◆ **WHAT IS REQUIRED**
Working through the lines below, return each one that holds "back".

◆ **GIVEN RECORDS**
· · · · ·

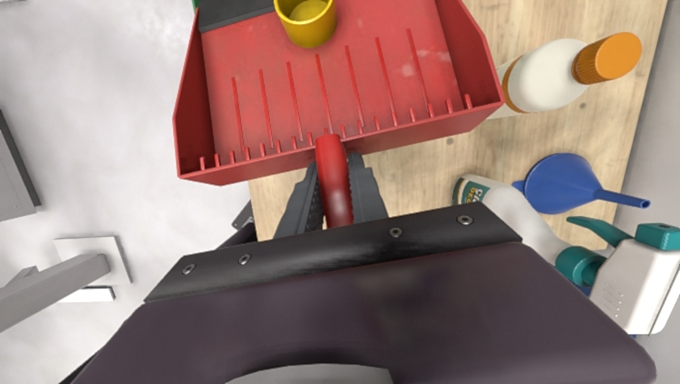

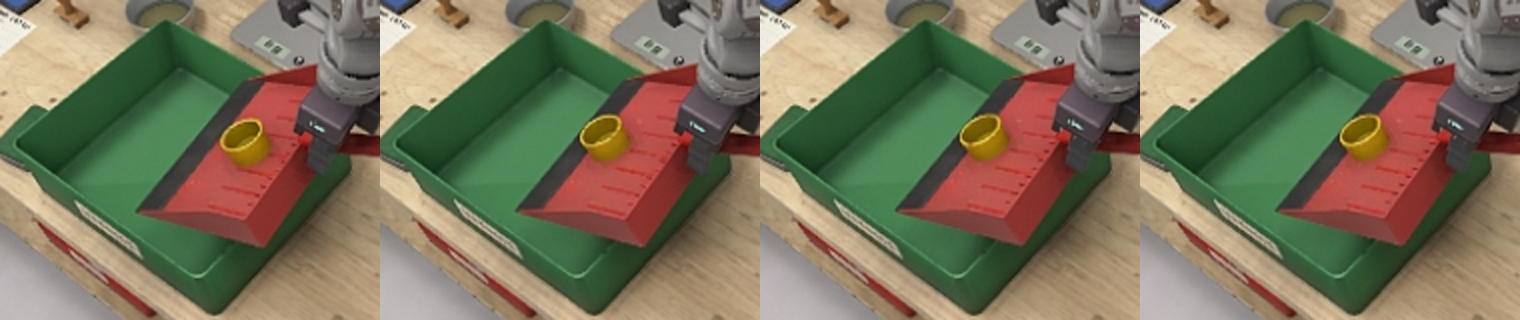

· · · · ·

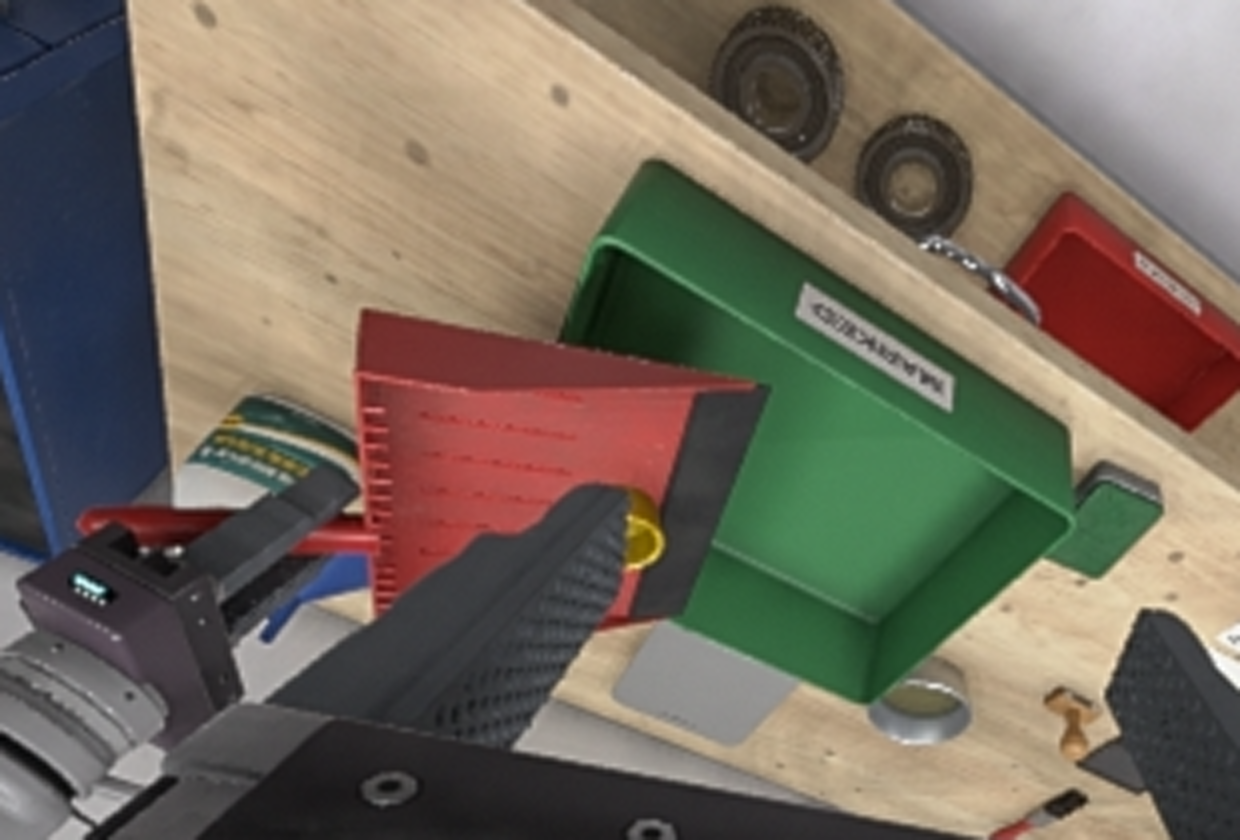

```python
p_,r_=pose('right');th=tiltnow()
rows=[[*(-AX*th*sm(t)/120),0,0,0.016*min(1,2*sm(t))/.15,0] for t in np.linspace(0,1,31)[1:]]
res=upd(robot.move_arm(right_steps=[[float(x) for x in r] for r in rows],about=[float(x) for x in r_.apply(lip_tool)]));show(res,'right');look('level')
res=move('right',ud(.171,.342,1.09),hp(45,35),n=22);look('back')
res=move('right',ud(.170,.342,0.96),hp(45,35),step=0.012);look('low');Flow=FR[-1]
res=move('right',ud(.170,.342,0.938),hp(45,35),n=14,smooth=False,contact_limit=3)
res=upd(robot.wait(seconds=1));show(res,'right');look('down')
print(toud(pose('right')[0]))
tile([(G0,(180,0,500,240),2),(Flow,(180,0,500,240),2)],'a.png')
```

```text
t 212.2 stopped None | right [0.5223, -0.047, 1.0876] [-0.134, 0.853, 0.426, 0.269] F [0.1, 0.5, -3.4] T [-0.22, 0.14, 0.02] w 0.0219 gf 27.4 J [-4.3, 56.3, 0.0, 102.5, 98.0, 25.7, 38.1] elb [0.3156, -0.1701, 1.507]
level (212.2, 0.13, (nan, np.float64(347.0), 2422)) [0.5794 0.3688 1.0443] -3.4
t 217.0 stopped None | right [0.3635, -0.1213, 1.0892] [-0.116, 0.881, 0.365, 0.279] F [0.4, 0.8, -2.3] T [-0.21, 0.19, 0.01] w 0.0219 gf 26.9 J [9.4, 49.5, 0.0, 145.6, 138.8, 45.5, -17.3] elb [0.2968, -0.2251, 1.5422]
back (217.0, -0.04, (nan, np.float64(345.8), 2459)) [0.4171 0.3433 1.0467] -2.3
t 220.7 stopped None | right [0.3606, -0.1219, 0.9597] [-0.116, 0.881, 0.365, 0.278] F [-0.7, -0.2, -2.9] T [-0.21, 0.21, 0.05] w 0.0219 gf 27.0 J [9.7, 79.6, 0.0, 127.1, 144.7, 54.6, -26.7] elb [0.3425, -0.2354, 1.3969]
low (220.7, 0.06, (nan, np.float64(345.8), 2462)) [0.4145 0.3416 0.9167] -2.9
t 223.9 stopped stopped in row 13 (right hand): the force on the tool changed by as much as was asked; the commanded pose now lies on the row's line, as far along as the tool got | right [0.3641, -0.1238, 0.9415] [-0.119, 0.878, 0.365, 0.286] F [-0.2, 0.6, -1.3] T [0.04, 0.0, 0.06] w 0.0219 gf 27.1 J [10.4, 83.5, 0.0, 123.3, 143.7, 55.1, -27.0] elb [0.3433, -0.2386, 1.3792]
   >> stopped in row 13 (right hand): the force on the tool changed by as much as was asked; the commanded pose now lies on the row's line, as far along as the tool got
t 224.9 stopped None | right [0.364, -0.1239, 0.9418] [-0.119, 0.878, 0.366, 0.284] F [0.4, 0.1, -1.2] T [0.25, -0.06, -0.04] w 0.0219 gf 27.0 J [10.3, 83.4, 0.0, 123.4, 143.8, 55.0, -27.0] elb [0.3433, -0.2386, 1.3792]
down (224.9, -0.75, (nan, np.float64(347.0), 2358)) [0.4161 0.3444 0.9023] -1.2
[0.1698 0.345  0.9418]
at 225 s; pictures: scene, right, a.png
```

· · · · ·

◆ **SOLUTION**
res=move('right',ud(.171,.342,1.09),hp(45,35),n=22);look('back')
back (217.0, -0.04, (nan, np.float64(345.8), 2459)) [0.4171 0.3433 1.0467] -2.3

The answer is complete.